Anyone reading the business press nowadays would think the great panacea for productivity improvement – AI – the GPT (General Purpose Technology) to beat all others  – had not only emerged but was already a raging success.

Yet productivity growth, as defined, is sclerotic in most developed nations  and abysmal in most others.

Readers will know we believe GDP and so productivity growth rates in G7/ G20 and other ‘developed’ nations may not ever return to past burgeoning days.

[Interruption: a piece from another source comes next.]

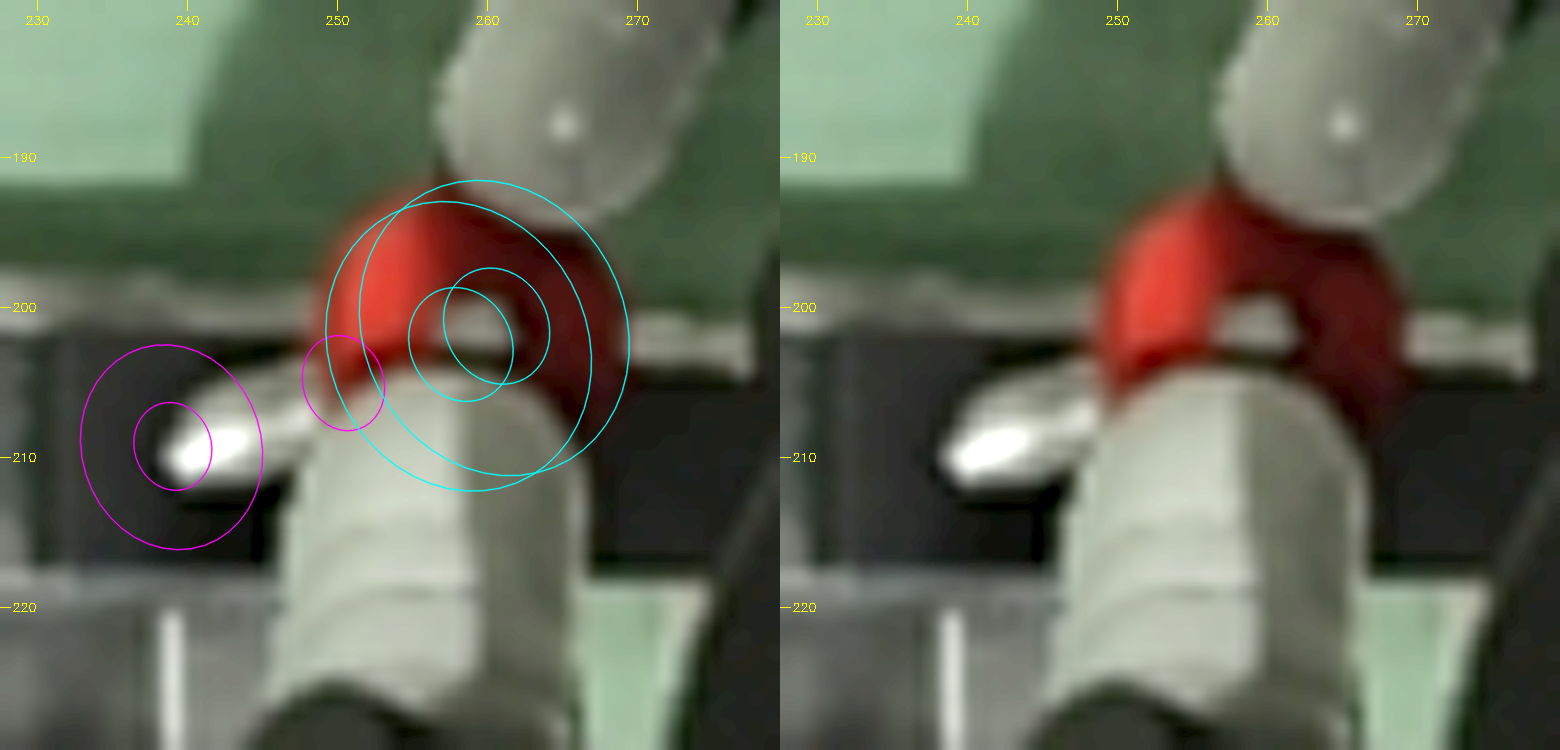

In our view, their economies combine two ways of living – materialism and mentalism:

  • Materialism – Most of their populations already have most of the material stuff they need for an acceptable SoL (Standard of Living) – any new stuff on offer usually does the job needed better and cheaper than before thanks to creativity and productivity – so their GDP output is likely to stay flat, being more and more to meet home demand for merely replacing, not adding to, their material needs – hence the need to increase exports if national profits, pay levels and tax-take are also to increase significantly.
  • Mentalism – With WFH (Working From Home) reducing hours in the office and now AI reducing time-consuming drudge work across the board, more and more people will have more time for more mental well-being – more leisure and pleasure i.e. a better QoL (Quality of Life) – already, many have given up chasing more and more money or power and seek to get much more out of their own lives.

 

Hence our concern when we note our leaders and best all seemingly focussed on partial SoL measures when, at the same time, they appear to have no QoL measures.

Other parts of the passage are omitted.